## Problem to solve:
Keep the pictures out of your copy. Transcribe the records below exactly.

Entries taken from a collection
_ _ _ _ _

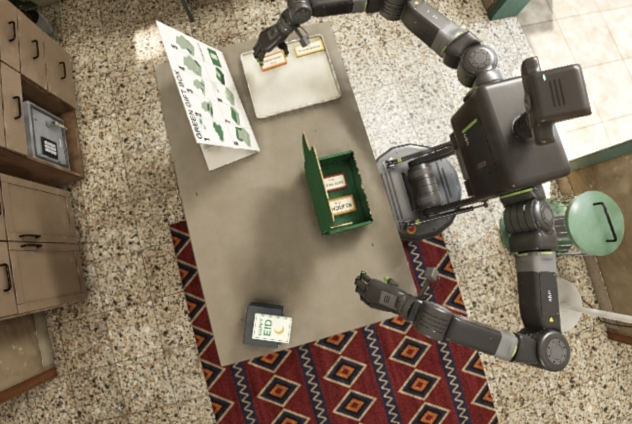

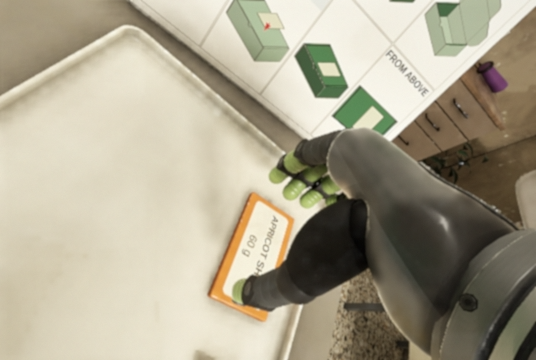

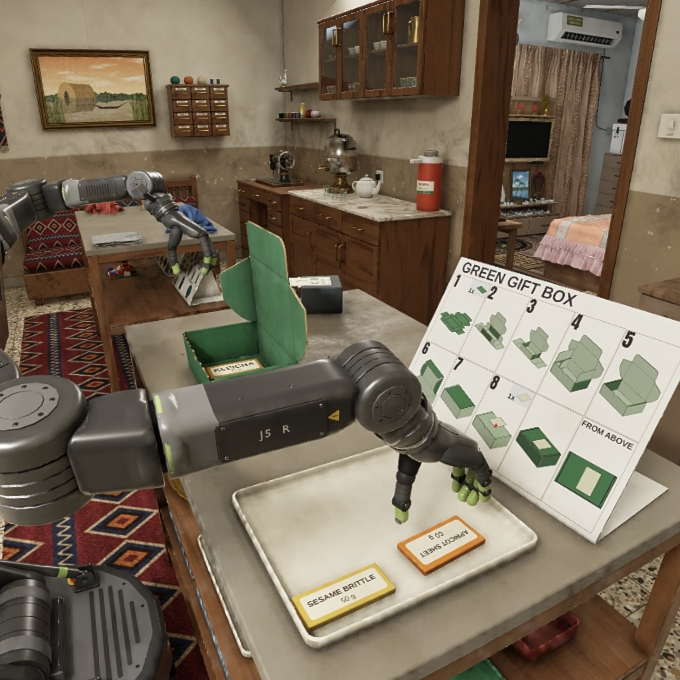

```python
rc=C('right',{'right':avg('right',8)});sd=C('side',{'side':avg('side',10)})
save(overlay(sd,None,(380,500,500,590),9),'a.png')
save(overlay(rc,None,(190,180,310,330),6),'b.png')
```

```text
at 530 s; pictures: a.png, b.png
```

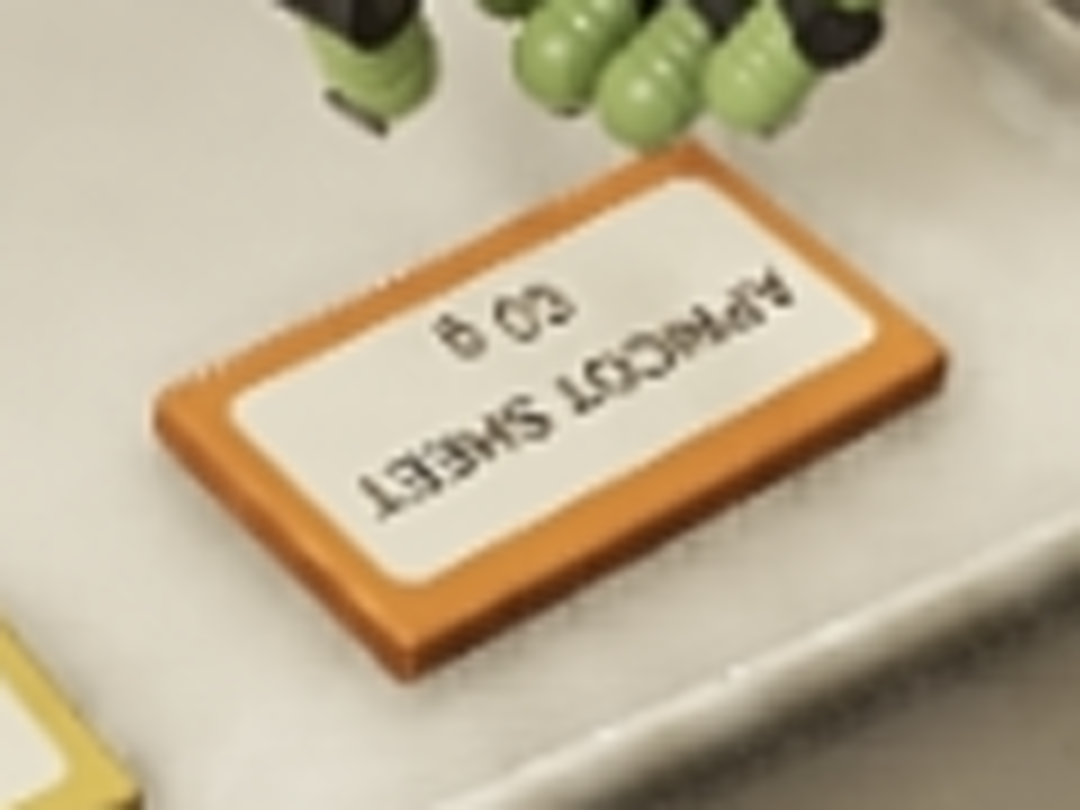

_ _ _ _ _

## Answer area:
```python
rc=C('right',{'right':avg('right',8)});sd=C('side',{'side':avg('side',10)})
save(overlay(sd,None,(380,500,500,590),9),'a.png')
save(overlay(rc,None,(190,180,310,330),6),'b.png')
```

```text
at 530 s; pictures: a.png, b.png
```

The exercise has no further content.